In general, in order to avoid this, it is better not to try to make two or more anti-viruses co-exist on friendly terms in one system. But there is good news for those who want to maximise the protection of their device. We’ve already mentioned "classic" anti-virus programs that generally work according to the same principle. But there also exist auxiliary solutions that work perfectly as an addition to the main protection. One of these products is Dr.Web KATANA — a non-signature anti-virus that does not conflict with its "colleagues", even those from other vendors. Dr.Web KATANA specialises in detecting and neutralising unknown threats and uses behavioural analysis technologies to do this. Therefore, even if your main anti-virus is not working properly for some reason, Dr.Web KATANA will neutralise threats without interfering with the work of the other defender. And don’t forget about Dr.Web CureIt!, which we wrote about in this article. If you suspect malicious activity, you can always scan the file system and, if a threat is detected, cure your computer.

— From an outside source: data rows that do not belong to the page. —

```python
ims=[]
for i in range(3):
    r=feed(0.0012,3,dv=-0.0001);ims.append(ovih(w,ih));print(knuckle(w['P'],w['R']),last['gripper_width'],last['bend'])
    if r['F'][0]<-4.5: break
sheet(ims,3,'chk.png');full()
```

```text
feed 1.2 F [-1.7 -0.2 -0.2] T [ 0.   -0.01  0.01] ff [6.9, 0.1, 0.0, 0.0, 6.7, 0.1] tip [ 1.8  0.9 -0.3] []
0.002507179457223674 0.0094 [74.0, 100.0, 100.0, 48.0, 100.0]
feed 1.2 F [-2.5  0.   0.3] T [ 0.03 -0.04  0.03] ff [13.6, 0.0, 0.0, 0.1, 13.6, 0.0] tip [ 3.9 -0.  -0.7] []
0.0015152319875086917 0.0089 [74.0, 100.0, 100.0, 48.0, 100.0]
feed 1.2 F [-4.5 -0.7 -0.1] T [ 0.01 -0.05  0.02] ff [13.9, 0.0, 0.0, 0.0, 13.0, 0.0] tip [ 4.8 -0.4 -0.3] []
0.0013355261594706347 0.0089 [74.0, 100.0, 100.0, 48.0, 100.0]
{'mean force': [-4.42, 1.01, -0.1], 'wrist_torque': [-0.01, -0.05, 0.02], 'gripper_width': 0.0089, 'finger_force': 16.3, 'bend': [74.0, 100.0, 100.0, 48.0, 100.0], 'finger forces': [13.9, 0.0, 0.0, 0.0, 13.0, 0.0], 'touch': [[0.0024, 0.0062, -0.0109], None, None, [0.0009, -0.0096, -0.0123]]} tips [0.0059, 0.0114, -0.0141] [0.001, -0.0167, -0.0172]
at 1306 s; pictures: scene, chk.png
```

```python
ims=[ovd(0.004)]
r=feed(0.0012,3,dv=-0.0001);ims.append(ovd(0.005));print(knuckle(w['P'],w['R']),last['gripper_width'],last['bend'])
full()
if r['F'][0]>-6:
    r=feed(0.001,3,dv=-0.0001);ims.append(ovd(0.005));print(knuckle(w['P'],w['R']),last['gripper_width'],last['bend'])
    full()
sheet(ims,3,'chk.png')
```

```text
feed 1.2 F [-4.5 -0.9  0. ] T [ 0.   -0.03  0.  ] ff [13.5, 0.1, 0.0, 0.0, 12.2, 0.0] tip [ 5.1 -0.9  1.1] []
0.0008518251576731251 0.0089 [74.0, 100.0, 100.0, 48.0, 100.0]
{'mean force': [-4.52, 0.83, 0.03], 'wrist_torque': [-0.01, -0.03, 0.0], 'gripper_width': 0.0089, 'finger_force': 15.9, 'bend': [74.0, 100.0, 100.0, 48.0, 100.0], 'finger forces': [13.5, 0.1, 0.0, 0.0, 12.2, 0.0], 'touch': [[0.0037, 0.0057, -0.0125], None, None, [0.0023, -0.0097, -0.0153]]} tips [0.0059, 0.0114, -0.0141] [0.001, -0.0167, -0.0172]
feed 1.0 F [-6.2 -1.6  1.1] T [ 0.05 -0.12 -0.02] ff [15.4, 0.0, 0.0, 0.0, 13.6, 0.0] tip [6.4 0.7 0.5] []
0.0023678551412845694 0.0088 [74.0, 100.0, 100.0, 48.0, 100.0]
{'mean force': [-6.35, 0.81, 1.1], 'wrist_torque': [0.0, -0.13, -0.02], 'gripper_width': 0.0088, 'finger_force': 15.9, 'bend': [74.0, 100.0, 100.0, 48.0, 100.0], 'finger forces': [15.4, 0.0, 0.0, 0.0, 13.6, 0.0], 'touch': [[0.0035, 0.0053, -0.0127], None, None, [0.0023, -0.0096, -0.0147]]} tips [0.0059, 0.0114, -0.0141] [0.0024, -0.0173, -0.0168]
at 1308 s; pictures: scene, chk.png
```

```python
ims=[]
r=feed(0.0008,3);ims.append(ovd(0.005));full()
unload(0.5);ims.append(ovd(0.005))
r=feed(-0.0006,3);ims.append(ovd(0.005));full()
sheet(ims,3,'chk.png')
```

The Anti-virus Times recommends

Alas, programs don’t yet know how to negotiate, so the joint work of two anti-viruses can really be similar to the counterproductive work of two competing agencies. And your device’s protection level will only suffer, as will general computer performance. Of course, there is no malicious intent and competition among developers in this. This behaviour is explained solely by the technical implementation of anti-virus programs. Therefore, we recommend that you use only a trusted and comprehensive anti-virus solution as the first layer of protection. The best addition to this will be general literacy and following the rules of digital hygiene. And using Dr.Web KATANA or regularly scanning with Dr.Web CureIt! will enhance the overall anti-virus protection.